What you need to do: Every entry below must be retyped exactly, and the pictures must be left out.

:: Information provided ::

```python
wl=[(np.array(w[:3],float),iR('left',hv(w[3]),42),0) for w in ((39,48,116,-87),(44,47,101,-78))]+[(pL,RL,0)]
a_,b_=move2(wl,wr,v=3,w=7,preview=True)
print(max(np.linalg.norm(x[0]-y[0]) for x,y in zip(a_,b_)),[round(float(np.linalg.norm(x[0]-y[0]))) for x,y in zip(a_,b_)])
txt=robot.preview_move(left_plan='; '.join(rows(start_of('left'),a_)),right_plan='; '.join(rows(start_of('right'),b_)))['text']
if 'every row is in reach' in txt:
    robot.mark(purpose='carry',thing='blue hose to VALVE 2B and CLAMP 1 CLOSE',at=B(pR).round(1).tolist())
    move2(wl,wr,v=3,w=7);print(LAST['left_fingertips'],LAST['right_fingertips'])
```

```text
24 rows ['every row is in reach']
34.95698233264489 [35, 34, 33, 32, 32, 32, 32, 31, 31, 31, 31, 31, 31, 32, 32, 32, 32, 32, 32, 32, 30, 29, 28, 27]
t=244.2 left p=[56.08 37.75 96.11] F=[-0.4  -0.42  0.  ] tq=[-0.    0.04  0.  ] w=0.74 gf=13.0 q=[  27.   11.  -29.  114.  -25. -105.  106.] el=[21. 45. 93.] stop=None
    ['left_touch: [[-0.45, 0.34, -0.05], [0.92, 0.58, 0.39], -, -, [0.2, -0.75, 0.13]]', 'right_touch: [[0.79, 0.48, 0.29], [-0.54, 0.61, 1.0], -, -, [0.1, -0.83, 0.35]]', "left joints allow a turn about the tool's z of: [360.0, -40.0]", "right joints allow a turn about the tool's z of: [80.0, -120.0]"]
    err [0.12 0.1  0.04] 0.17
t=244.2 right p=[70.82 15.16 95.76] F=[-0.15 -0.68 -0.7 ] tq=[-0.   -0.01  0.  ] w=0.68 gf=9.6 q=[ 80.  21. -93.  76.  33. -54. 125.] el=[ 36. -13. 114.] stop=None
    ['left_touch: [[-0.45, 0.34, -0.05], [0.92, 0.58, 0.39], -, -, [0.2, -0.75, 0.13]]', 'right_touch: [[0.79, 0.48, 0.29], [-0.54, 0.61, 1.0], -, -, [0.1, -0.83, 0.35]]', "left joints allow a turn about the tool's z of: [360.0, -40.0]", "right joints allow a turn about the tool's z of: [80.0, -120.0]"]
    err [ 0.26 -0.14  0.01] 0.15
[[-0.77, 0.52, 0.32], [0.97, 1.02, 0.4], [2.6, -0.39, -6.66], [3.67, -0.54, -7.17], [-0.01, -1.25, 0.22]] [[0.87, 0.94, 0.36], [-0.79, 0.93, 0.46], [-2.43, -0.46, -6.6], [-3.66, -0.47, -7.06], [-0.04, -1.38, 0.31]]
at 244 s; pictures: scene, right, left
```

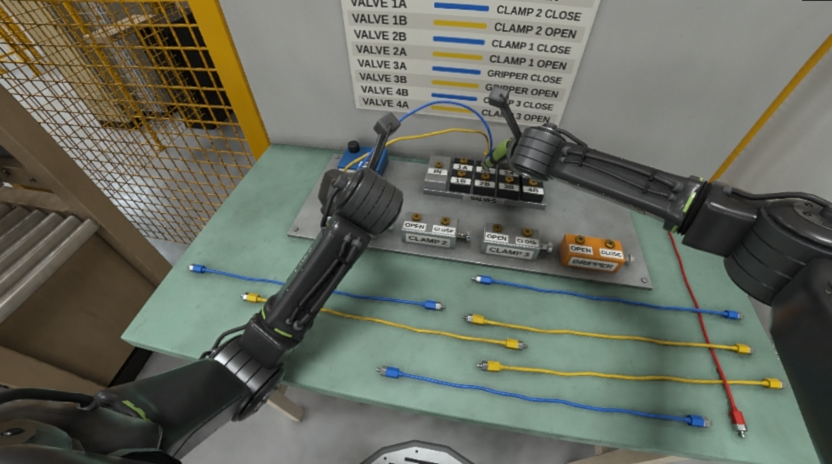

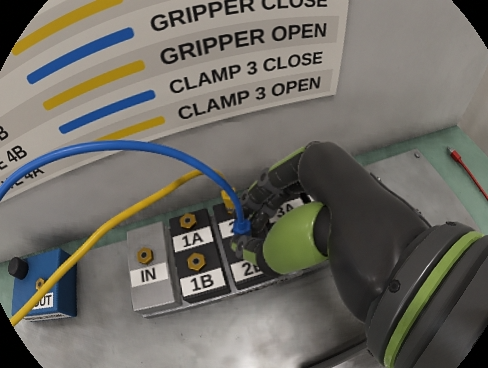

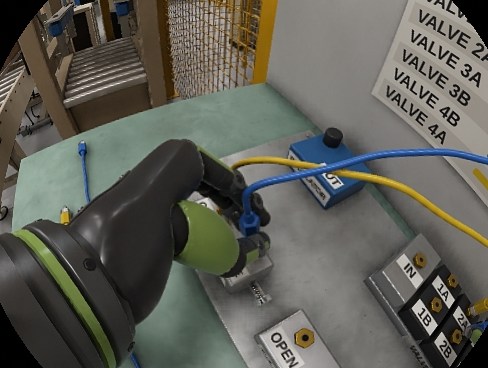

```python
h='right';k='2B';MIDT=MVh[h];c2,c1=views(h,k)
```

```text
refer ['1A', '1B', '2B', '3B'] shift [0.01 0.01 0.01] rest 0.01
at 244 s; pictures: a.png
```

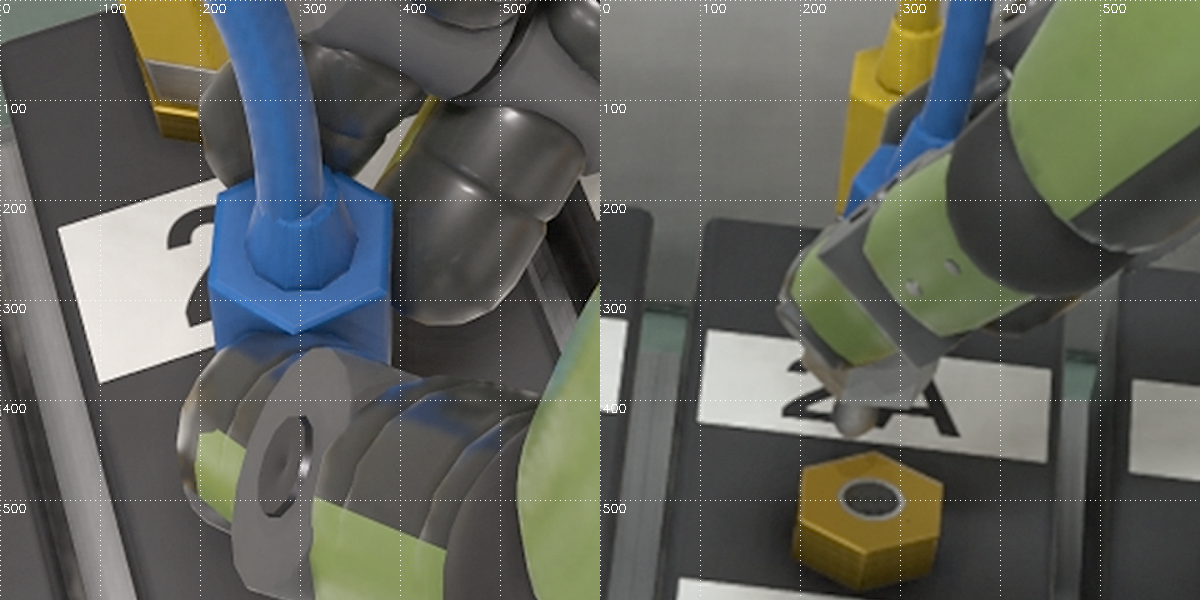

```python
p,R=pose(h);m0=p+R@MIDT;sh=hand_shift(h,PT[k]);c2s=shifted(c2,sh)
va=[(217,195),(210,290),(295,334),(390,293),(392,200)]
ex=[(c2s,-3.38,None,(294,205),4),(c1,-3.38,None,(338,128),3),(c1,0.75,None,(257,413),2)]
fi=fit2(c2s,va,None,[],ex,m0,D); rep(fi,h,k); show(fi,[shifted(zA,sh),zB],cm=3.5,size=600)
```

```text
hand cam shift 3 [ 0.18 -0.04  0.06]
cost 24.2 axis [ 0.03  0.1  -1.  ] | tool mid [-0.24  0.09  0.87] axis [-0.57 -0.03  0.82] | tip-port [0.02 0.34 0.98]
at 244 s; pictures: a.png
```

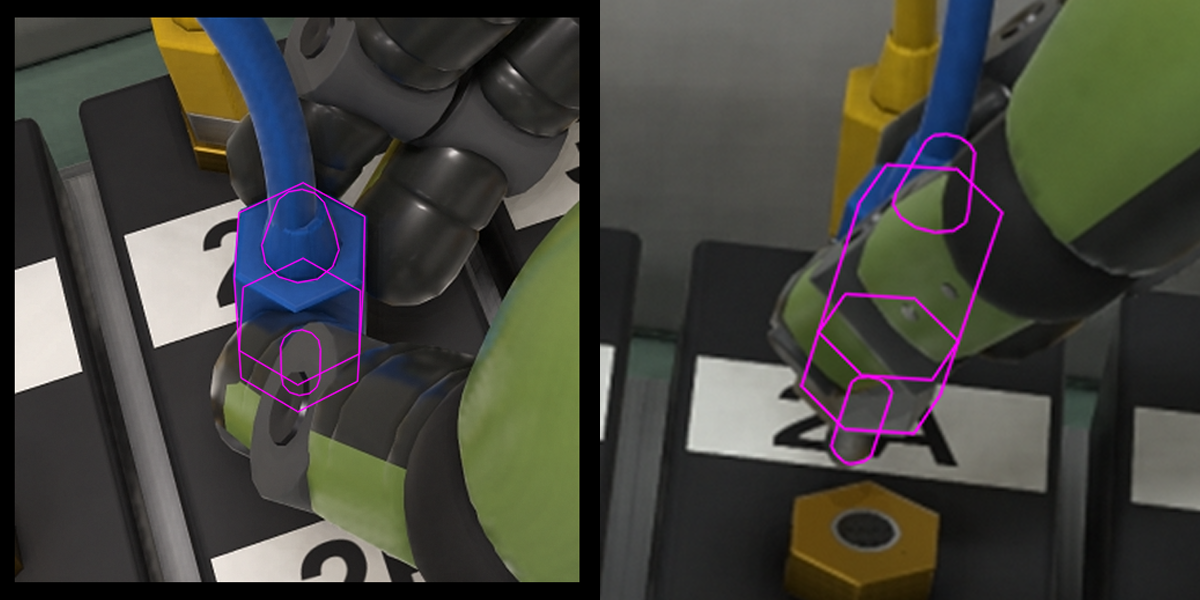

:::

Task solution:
```python
wl=[(np.array(w[:3],float),iR('left',hv(w[3]),42),0) for w in ((39,48,116,-87),(44,47,101,-78))]+[(pL,RL,0)]
a_,b_=move2(wl,wr,v=3,w=7,preview=True)
print(max(np.linalg.norm(x[0]-y[0]) for x,y in zip(a_,b_)),[round(float(np.linalg.norm(x[0]-y[0]))) for x,y in zip(a_,b_)])
txt=robot.preview_move(left_plan='; '.join(rows(start_of('left'),a_)),right_plan='; '.join(rows(start_of('right'),b_)))['text']
if 'every row is in reach' in txt:
    robot.mark(purpose='carry',thing='blue hose to VALVE 2B and CLAMP 1 CLOSE',at=B(pR).round(1).tolist())
    move2(wl,wr,v=3,w=7);print(LAST['left_fingertips'],LAST['right_fingertips'])
```

```text
24 rows ['every row is in reach']
34.95698233264489 [35, 34, 33, 32, 32, 32, 32, 31, 31, 31, 31, 31, 31, 32, 32, 32, 32, 32, 32, 32, 30, 29, 28, 27]
t=244.2 left p=[56.08 37.75 96.11] F=[-0.4  -0.42  0.  ] tq=[-0.    0.04  0.  ] w=0.74 gf=13.0 q=[  27.   11.  -29.  114.  -25. -105.  106.] el=[21. 45. 93.] stop=None
    ['left_touch: [[-0.45, 0.34, -0.05], [0.92, 0.58, 0.39], -, -, [0.2, -0.75, 0.13]]', 'right_touch: [[0.79, 0.48, 0.29], [-0.54, 0.61, 1.0], -, -, [0.1, -0.83, 0.35]]', "left joints allow a turn about the tool's z of: [360.0, -40.0]", "right joints allow a turn about the tool's z of: [80.0, -120.0]"]
    err [0.12 0.1  0.04] 0.17
t=244.2 right p=[70.82 15.16 95.76] F=[-0.15 -0.68 -0.7 ] tq=[-0.   -0.01  0.  ] w=0.68 gf=9.6 q=[ 80.  21. -93.  76.  33. -54. 125.] el=[ 36. -13. 114.] stop=None
    ['left_touch: [[-0.45, 0.34, -0.05], [0.92, 0.58, 0.39], -, -, [0.2, -0.75, 0.13]]', 'right_touch: [[0.79, 0.48, 0.29], [-0.54, 0.61, 1.0], -, -, [0.1, -0.83, 0.35]]', "left joints allow a turn about the tool's z of: [360.0, -40.0]", "right joints allow a turn about the tool's z of: [80.0, -120.0]"]
    err [ 0.26 -0.14  0.01] 0.15
[[-0.77, 0.52, 0.32], [0.97, 1.02, 0.4], [2.6, -0.39, -6.66], [3.67, -0.54, -7.17], [-0.01, -1.25, 0.22]] [[0.87, 0.94, 0.36], [-0.79, 0.93, 0.46], [-2.43, -0.46, -6.6], [-3.66, -0.47, -7.06], [-0.04, -1.38, 0.31]]
at 244 s; pictures: scene, right, left
```




```python
h='right';k='2B';MIDT=MVh[h];c2,c1=views(h,k)
```

```text
refer ['1A', '1B', '2B', '3B'] shift [0.01 0.01 0.01] rest 0.01
at 244 s; pictures: a.png
```


```python
p,R=pose(h);m0=p+R@MIDT;sh=hand_shift(h,PT[k]);c2s=shifted(c2,sh)
va=[(217,195),(210,290),(295,334),(390,293),(392,200)]
ex=[(c2s,-3.38,None,(294,205),4),(c1,-3.38,None,(338,128),3),(c1,0.75,None,(257,413),2)]
fi=fit2(c2s,va,None,[],ex,m0,D); rep(fi,h,k); show(fi,[shifted(zA,sh),zB],cm=3.5,size=600)
```

```text
hand cam shift 3 [ 0.18 -0.04  0.06]
cost 24.2 axis [ 0.03  0.1  -1.  ] | tool mid [-0.24  0.09  0.87] axis [-0.57 -0.03  0.82] | tip-port [0.02 0.34 0.98]
at 244 s; pictures: a.png
```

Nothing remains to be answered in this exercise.